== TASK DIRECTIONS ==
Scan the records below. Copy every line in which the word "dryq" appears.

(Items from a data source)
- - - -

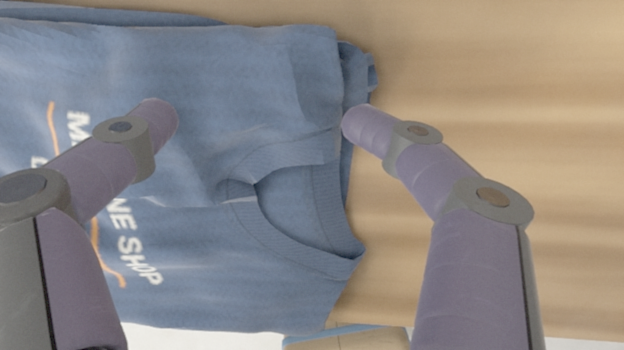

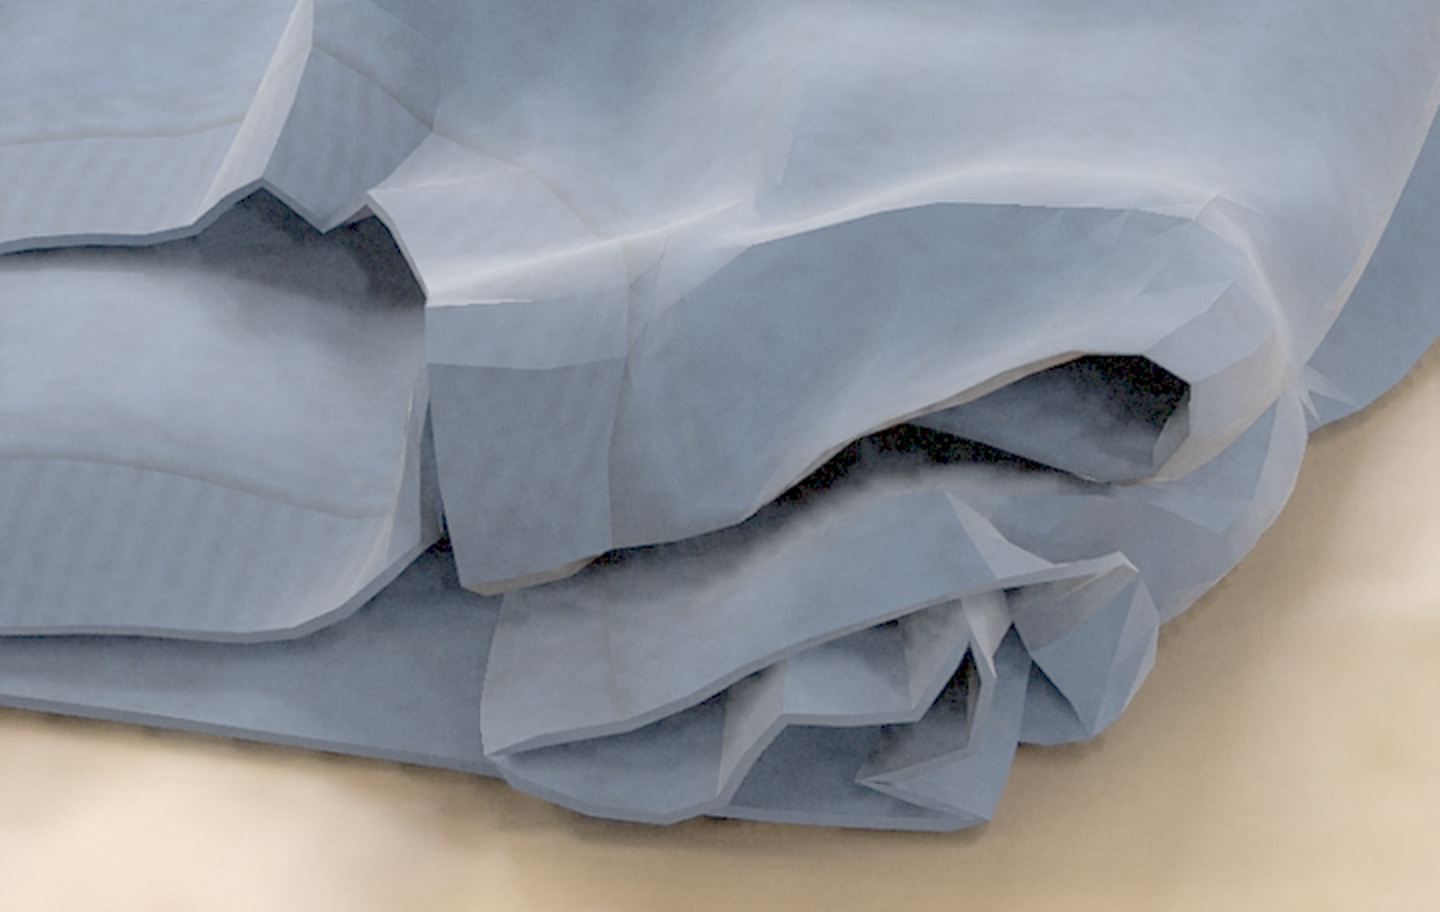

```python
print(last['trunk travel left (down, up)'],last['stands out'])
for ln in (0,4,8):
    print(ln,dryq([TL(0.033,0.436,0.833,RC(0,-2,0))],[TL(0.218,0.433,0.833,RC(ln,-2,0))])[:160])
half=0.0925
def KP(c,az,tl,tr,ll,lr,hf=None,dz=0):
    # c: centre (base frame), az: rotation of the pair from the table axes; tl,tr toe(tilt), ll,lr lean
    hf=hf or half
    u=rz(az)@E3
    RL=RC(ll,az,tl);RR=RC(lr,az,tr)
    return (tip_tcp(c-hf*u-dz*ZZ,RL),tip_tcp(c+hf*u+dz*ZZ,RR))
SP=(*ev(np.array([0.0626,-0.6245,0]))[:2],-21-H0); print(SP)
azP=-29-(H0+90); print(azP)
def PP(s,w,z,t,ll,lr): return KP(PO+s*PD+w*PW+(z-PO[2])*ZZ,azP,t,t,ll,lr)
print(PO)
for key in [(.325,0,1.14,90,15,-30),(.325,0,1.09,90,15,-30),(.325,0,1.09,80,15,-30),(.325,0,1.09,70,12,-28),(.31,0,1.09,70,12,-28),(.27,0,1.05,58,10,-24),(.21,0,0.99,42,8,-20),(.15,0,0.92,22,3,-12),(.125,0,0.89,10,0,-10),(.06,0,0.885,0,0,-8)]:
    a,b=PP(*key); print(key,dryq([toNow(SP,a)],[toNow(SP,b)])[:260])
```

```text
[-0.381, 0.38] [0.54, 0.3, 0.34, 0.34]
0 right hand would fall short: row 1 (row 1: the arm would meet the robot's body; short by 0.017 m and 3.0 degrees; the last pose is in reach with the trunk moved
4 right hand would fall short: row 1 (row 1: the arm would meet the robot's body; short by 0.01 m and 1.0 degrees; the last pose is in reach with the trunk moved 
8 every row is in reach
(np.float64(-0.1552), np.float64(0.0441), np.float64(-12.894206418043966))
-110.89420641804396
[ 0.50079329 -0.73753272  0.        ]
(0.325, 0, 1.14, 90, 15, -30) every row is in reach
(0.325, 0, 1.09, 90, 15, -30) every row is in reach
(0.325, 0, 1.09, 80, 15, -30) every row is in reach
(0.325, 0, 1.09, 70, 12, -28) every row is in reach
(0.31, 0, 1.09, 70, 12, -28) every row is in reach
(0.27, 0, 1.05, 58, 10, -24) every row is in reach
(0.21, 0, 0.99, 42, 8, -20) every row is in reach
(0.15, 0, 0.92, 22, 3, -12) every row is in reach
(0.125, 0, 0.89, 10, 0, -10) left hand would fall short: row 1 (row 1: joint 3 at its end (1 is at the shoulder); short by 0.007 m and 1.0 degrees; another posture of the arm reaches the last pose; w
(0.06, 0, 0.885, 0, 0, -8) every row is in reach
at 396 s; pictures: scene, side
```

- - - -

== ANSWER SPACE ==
    print(ln,dryq([TL(0.033,0.436,0.833,RC(0,-2,0))],[TL(0.218,0.433,0.833,RC(ln,-2,0))])[:160])
    a,b=PP(*key); print(key,dryq([toNow(SP,a)],[toNow(SP,b)])[:260])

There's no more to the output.